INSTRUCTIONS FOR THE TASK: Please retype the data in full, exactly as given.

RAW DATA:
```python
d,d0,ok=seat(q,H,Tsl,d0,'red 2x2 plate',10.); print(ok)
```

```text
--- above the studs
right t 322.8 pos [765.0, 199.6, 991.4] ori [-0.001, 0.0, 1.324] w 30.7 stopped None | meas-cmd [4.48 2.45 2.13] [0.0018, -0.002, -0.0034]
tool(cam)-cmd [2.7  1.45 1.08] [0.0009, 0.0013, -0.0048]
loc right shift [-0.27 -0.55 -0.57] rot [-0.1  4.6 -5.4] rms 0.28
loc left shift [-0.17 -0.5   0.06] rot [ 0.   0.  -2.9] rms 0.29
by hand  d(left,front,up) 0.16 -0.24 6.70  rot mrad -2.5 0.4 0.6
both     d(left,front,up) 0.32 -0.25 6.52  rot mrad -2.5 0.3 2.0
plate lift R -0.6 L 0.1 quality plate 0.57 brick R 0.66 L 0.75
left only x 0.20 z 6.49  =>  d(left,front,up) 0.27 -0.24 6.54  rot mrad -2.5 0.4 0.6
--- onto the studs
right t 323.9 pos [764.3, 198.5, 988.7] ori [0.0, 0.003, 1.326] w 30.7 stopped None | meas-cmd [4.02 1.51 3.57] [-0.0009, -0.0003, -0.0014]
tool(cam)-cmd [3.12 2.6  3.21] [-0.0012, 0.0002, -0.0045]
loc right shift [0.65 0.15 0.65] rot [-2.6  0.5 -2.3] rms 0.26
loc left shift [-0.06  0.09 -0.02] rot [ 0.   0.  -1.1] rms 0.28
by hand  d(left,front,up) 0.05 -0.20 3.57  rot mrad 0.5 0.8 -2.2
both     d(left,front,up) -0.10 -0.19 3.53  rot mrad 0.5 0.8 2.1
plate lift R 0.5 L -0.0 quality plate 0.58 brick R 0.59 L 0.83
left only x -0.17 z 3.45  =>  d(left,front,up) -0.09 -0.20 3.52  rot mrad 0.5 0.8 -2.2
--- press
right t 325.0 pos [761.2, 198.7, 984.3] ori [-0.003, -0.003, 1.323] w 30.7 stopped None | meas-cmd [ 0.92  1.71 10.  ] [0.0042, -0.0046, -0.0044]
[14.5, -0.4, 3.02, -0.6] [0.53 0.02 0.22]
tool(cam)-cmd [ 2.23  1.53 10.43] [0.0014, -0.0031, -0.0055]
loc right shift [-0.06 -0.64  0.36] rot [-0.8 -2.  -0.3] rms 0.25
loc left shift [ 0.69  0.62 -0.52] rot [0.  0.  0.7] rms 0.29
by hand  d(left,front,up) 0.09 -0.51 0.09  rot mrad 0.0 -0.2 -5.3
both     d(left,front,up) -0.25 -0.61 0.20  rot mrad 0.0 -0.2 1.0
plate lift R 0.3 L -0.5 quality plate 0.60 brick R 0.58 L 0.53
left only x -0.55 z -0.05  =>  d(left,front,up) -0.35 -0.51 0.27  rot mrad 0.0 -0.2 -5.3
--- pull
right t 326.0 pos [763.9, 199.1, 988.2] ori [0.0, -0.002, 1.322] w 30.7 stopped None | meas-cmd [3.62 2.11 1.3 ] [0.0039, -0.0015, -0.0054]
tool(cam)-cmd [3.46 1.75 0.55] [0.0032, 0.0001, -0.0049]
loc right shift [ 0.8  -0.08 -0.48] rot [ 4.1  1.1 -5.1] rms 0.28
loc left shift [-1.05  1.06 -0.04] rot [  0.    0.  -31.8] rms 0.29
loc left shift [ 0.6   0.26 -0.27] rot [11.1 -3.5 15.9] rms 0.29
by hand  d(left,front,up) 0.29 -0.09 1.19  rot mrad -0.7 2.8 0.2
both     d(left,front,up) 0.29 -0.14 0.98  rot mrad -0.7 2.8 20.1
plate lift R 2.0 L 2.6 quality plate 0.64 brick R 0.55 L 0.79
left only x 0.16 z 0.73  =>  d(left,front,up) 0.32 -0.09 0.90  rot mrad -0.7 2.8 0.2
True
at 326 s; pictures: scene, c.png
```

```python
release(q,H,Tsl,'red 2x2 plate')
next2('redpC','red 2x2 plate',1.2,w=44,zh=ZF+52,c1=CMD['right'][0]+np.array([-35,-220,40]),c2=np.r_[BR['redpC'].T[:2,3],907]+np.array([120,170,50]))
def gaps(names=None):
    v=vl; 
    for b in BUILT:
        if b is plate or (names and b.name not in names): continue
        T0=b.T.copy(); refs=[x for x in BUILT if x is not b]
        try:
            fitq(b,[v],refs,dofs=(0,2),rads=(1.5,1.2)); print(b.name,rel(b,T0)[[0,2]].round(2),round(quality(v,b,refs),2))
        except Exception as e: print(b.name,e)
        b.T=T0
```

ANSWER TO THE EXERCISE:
```python
d,d0,ok=seat(q,H,Tsl,d0,'red 2x2 plate',10.); print(ok)
```

```text
--- above the studs
right t 322.8 pos [765.0, 199.6, 991.4] ori [-0.001, 0.0, 1.324] w 30.7 stopped None | meas-cmd [4.48 2.45 2.13] [0.0018, -0.002, -0.0034]
tool(cam)-cmd [2.7  1.45 1.08] [0.0009, 0.0013, -0.0048]
loc right shift [-0.27 -0.55 -0.57] rot [-0.1  4.6 -5.4] rms 0.28
loc left shift [-0.17 -0.5   0.06] rot [ 0.   0.  -2.9] rms 0.29
by hand  d(left,front,up) 0.16 -0.24 6.70  rot mrad -2.5 0.4 0.6
both     d(left,front,up) 0.32 -0.25 6.52  rot mrad -2.5 0.3 2.0
plate lift R -0.6 L 0.1 quality plate 0.57 brick R 0.66 L 0.75
left only x 0.20 z 6.49  =>  d(left,front,up) 0.27 -0.24 6.54  rot mrad -2.5 0.4 0.6
--- onto the studs
right t 323.9 pos [764.3, 198.5, 988.7] ori [0.0, 0.003, 1.326] w 30.7 stopped None | meas-cmd [4.02 1.51 3.57] [-0.0009, -0.0003, -0.0014]
tool(cam)-cmd [3.12 2.6  3.21] [-0.0012, 0.0002, -0.0045]
loc right shift [0.65 0.15 0.65] rot [-2.6  0.5 -2.3] rms 0.26
loc left shift [-0.06  0.09 -0.02] rot [ 0.   0.  -1.1] rms 0.28
by hand  d(left,front,up) 0.05 -0.20 3.57  rot mrad 0.5 0.8 -2.2
both     d(left,front,up) -0.10 -0.19 3.53  rot mrad 0.5 0.8 2.1
plate lift R 0.5 L -0.0 quality plate 0.58 brick R 0.59 L 0.83
left only x -0.17 z 3.45  =>  d(left,front,up) -0.09 -0.20 3.52  rot mrad 0.5 0.8 -2.2
--- press
right t 325.0 pos [761.2, 198.7, 984.3] ori [-0.003, -0.003, 1.323] w 30.7 stopped None | meas-cmd [ 0.92  1.71 10.  ] [0.0042, -0.0046, -0.0044]
[14.5, -0.4, 3.02, -0.6] [0.53 0.02 0.22]
tool(cam)-cmd [ 2.23  1.53 10.43] [0.0014, -0.0031, -0.0055]
loc right shift [-0.06 -0.64  0.36] rot [-0.8 -2.  -0.3] rms 0.25
loc left shift [ 0.69  0.62 -0.52] rot [0.  0.  0.7] rms 0.29
by hand  d(left,front,up) 0.09 -0.51 0.09  rot mrad 0.0 -0.2 -5.3
both     d(left,front,up) -0.25 -0.61 0.20  rot mrad 0.0 -0.2 1.0
plate lift R 0.3 L -0.5 quality plate 0.60 brick R 0.58 L 0.53
left only x -0.55 z -0.05  =>  d(left,front,up) -0.35 -0.51 0.27  rot mrad 0.0 -0.2 -5.3
--- pull
right t 326.0 pos [763.9, 199.1, 988.2] ori [0.0, -0.002, 1.322] w 30.7 stopped None | meas-cmd [3.62 2.11 1.3 ] [0.0039, -0.0015, -0.0054]
tool(cam)-cmd [3.46 1.75 0.55] [0.0032, 0.0001, -0.0049]
loc right shift [ 0.8  -0.08 -0.48] rot [ 4.1  1.1 -5.1] rms 0.28
loc left shift [-1.05  1.06 -0.04] rot [  0.    0.  -31.8] rms 0.29
loc left shift [ 0.6   0.26 -0.27] rot [11.1 -3.5 15.9] rms 0.29
by hand  d(left,front,up) 0.29 -0.09 1.19  rot mrad -0.7 2.8 0.2
both     d(left,front,up) 0.29 -0.14 0.98  rot mrad -0.7 2.8 20.1
plate lift R 2.0 L 2.6 quality plate 0.64 brick R 0.55 L 0.79
left only x 0.16 z 0.73  =>  d(left,front,up) 0.32 -0.09 0.90  rot mrad -0.7 2.8 0.2
True
at 326 s; pictures: scene, c.png
```

```python
release(q,H,Tsl,'red 2x2 plate')
next2('redpC','red 2x2 plate',1.2,w=44,zh=ZF+52,c1=CMD['right'][0]+np.array([-35,-220,40]),c2=np.r_[BR['redpC'].T[:2,3],907]+np.array([120,170,50]))
def gaps(names=None):
    v=vl; 
    for b in BUILT:
        if b is plate or (names and b.name not in names): continue
        T0=b.T.copy(); refs=[x for x in BUILT if x is not b]
        try:
            fitq(b,[v],refs,dofs=(0,2),rads=(1.5,1.2)); print(b.name,rel(b,T0)[[0,2]].round(2),round(quality(v,b,refs),2))
        except Exception as e: print(b.name,e)
        b.T=T0
```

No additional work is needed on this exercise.